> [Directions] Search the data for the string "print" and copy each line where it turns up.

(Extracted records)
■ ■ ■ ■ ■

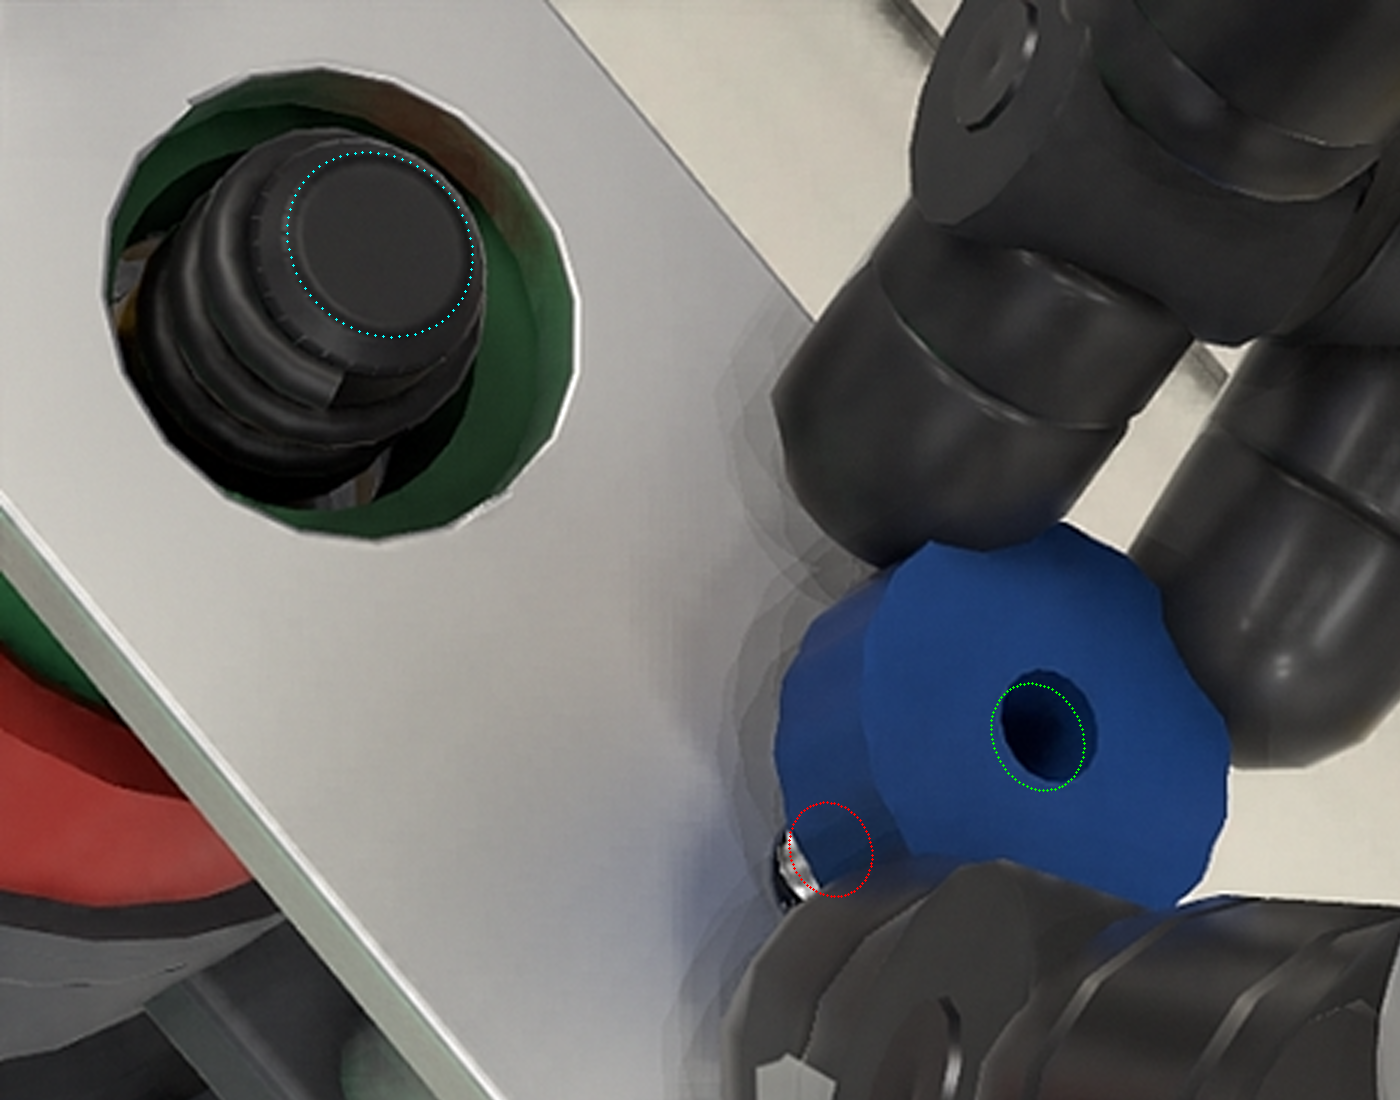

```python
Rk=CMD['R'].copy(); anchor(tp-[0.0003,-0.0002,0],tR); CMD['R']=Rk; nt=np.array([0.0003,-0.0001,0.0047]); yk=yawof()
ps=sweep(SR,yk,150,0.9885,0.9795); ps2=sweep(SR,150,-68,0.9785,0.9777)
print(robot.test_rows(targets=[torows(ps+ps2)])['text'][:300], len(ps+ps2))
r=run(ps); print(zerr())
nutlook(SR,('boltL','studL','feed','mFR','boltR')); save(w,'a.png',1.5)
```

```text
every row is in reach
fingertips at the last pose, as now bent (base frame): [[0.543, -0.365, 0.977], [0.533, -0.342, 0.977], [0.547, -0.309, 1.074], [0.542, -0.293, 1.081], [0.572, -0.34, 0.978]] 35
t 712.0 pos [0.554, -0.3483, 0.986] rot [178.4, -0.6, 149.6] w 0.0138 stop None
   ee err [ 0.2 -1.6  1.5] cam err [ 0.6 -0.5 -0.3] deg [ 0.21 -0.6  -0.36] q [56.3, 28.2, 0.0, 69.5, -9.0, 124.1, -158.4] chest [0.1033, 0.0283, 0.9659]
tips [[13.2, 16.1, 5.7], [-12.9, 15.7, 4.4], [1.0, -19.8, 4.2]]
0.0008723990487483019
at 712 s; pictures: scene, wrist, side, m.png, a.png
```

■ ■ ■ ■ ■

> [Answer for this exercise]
print(robot.test_rows(targets=[torows(ps+ps2)])['text'][:300], len(ps+ps2))
r=run(ps); print(zerr())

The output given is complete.